Gempa 7,7 SR yang disusul tsunami di Sulawesi Tengah menjadi perhatian para ilmuwan terkait. Tsunami yang terjadi di Sulteng digolongkan sebagai tsunami teluk, dampaknya ternyata lebih berbahaya dari tsunmai pesisir.
JIBI | 02 Oktober 2018 09:49 WIB
Sejumlah kerusakan akibat gempa dan tsunami di Palu, Sulawesi Tengah, Sabtu (29/9). - ANTARA FOTO/BNPB/pras

Bisnis.com, JAKARTA - Gempa 7,7 SR yang disusul tsunami di Sulawesi Tengah menjadi perhatian para ilmuwan terkait. Tsunami yang terjadi di Sulteng digolongkan sebagai tsunami teluk, dampaknya ternyata lebih berbahaya dari tsunmai pesisir.

Menurut ahli dan peneliti tsunami dari Institut Teknologi Bandung Hamzah Latief tsunami di daerah teluk lebih berbahaya dibandingkan di kawasan pesisir terbuka. Bahaya itu terjadi jika tsunami tadi berasal dari sebuah gempa yang sama lokasi dan besarannya.

“Lebih besar gelombangnya yang masuk teluk, terakumulasi energinya,” ujarnya, Senin, 1 Oktober 2018 seperti ditulis Tempo.co.

Pada tsunami yang menuju pesisir terbuka, gelombang merambat ke kiri dan ke kanan atau tersebar. Sedangkan tsunami yang masuk ke teluk gelombangnya berkumpul dan jadi terjebak.
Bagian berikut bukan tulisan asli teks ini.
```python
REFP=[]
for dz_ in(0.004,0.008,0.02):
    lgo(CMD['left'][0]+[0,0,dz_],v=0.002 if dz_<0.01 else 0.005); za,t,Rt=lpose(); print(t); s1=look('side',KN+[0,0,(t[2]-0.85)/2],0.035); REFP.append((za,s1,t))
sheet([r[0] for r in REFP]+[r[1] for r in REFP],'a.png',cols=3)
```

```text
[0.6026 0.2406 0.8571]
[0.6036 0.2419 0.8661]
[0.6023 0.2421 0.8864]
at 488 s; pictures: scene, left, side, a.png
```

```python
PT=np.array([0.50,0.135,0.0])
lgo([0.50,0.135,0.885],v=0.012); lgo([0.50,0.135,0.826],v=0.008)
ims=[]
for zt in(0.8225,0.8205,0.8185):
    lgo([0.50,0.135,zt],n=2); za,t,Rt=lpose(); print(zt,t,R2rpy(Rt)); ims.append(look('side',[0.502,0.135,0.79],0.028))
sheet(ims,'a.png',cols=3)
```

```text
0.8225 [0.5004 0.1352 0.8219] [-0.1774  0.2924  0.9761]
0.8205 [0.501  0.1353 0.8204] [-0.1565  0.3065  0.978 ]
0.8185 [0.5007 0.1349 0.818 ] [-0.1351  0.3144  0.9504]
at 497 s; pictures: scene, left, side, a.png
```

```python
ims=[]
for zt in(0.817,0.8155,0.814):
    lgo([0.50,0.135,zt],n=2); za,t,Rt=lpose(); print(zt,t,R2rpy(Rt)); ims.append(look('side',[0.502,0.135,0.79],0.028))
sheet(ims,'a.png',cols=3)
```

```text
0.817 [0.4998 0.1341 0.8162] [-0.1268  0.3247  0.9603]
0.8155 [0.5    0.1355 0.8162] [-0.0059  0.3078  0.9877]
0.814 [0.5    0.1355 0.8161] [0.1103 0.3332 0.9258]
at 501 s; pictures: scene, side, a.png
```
Selain itu, ada faktor yang bisa memperkuat gelombang tsunami, yaitu dinding teluk. “Kalau gelombang masuk kemudian sampai kepala teluk, terefleksi lagi gelombangnya, ketemu sama gelombang datang jadi semakin membesar,” ujar Hamzah.

Situasi itu bisa makin runyam saat disertai longsoran batuan sedimen di bawah laut. Kalau blok batuannya besar dan meluncur ke dasar, efek gelombang tsunami bisa membesar. Hamzah menduga tsunami yang menerjang Teluk Palu ikut dipengaruhi longsoran.

“Lokasi longsornya kita belum tahu, yang pasti di dalam teluknya. Kalau lihat rekaman video airnya kotor berarti dia ambrol di dalam teluk,” katanya.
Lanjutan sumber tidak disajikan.